"There is no crying in baseball!"
Didn't we all learn that from Tom Hanks' drunken and sour character in "A League of Their Own"?
Apparently, the U.S Speedskating team never saw the movie, got the message, or didn't feel
it applied to their world that seems to have more drama than an episode of the Kardashians.
Since Eric Heiden dominated the 1980 Olympic Games in his electric gold racing suit, the
Americans have been a fixture on the medal stand. However, in Sochi, there have been no
medals or smiling faces. The United States has performed worse than the Jamaican bobsled
team and there have been enough tears to fill up that six-inch space between Justin Bieber's ears.
All because of the racing suits. Yep, their Under Armour-made racing suits are to blame.
(Insert Allan Iverson's tone and theatrics here)
"We're talking about the suits, not thunder thighs or an incredible work ethic, but suits! Not
great technique or mental toughness, but specially-crafted, aerodynamically perfected suits!
No, not heart, will, or desire, but skin-tight racing suits!"
In the first six speedskating races in Sochi, no American finished higher than seventh.
Of course, it just had to be because of their new Mach 39 Under Armour racing suits.
You know, the ones skater Patrick Meek proclaimed to be "the fastest speedskating suit
ever made", before the Olympics?
You know, those skin-tight, ultra-light ones developed in partnership with Lockheed Martin
— the aerospace and military contractor — and promised the best aerodynamics yet.
You know, the ones the Maryland football program thought would lead them to national
prominence. Wait, sorry, wrong sport.
You know, the ones the U.S Slow-skaters seem to be crying about since they don't have
any medals around their necks.
"The best thing would have been to make sure that these suits were what the people said
they were, so that we can actually know going into the races instead of finding out on one
of the biggest races of our lives," Davis told the Associated Press.
Man, if a reality show producer needs some new talent for the "Housewives" of everywhere
series, he won't have far to look for Terrell Owen-sized divas. Lord, help us.

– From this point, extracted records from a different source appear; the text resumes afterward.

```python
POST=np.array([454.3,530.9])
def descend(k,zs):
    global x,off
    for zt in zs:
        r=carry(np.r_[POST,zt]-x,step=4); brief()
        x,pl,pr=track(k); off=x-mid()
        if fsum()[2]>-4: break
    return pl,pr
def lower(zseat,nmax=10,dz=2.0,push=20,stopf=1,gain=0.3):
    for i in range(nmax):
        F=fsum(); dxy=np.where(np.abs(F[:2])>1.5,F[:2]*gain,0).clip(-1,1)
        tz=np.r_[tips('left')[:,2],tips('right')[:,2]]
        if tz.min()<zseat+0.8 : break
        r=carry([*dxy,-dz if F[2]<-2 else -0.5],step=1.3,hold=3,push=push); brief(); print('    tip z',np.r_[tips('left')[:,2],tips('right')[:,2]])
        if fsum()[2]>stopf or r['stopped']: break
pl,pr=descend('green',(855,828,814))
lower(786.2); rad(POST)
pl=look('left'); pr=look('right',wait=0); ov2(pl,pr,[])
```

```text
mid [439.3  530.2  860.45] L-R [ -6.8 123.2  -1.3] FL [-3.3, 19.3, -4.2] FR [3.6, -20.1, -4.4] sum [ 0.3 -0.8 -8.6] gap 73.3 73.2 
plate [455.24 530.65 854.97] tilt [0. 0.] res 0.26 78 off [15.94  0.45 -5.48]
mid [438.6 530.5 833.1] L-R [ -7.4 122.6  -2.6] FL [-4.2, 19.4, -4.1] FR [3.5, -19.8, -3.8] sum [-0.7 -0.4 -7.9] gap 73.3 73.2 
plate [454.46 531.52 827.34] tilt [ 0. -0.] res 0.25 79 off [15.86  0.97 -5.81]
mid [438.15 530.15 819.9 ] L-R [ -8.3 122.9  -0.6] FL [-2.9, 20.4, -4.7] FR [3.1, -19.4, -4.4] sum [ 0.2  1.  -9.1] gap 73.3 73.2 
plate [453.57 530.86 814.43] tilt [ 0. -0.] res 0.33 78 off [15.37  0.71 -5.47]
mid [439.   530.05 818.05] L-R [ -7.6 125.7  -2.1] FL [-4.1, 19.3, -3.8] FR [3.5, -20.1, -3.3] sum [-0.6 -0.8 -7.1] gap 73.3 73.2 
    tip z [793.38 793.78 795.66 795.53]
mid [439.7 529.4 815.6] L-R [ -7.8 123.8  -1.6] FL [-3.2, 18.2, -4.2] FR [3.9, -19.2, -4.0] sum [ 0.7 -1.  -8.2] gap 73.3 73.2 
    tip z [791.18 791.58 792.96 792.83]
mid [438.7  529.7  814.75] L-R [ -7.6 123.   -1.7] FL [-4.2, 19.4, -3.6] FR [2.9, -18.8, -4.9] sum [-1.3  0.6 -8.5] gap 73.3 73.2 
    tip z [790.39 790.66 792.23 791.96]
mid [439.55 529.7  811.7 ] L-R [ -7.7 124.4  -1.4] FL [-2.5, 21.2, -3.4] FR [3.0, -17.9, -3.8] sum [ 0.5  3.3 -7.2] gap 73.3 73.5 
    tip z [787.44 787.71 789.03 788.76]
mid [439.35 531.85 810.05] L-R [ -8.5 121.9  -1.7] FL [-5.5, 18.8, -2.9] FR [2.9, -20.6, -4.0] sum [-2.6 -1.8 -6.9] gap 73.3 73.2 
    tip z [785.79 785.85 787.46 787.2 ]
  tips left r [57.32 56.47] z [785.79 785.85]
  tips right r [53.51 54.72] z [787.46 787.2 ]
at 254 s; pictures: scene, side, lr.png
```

And by the way, Shani. Did you and the U.S. Skating Federation just find out your Olympic
events were this week? You had years to figure out if these suits were OK and you're
complaining about it now?
Look, I understand a little something about wind resistance and all that stuff when it comes
to better performance. I get it. But the Americans blaming their poor performances on their
suits is really bad form.
It'd be like Tiger Woods crying about the graphite shaft of his Nike driver after air-mailing
another drive two fairways over and hitting another patron on the head.
It'd be like Roger Federer losing to Rafael Nadal in another big Grand Slam event and
complaining because his headband was too thick and too tight.
It'd be like the Upton brothers blaming all 285 strikeouts of their strikeouts last summer
on their flame-tempered Louisville Slugger bats.
You just don't do it.
The American slow-skaters were so freaked out by their performance in the first
six events, they switched out of their new suits into the Under Armour-models they
wore when they dominated the World Cup. Yeah, that'll do it. Gold medal stand, here
You know what happened?
Well, let's just say than no American still hasn't finished better than seventh. Wow, it
must've been the skates, not the suits.
I listened to an NBC reporter's interview with Davis and of course, the subject of the suits
came up. I just did a SMH, or whatever people call it these days. Davis looked like a
child who didn't get the present he wanted from Toys R Us.
Nike should bring back Mars Blackmon and mock Under Armour and their suits with a
commercial announcing to the world that "it's gotta be the suits, Michael, is just gotta be
the suits." Yes, it would be bad form, but it'd be pretty darn funny.
Incidentally, the Dutch national team is wearing new high-tech suits during the Olympics,
too. They've won 13 medals through seven events.
Michael, it's gotta the suits! It's just gotta be the suits!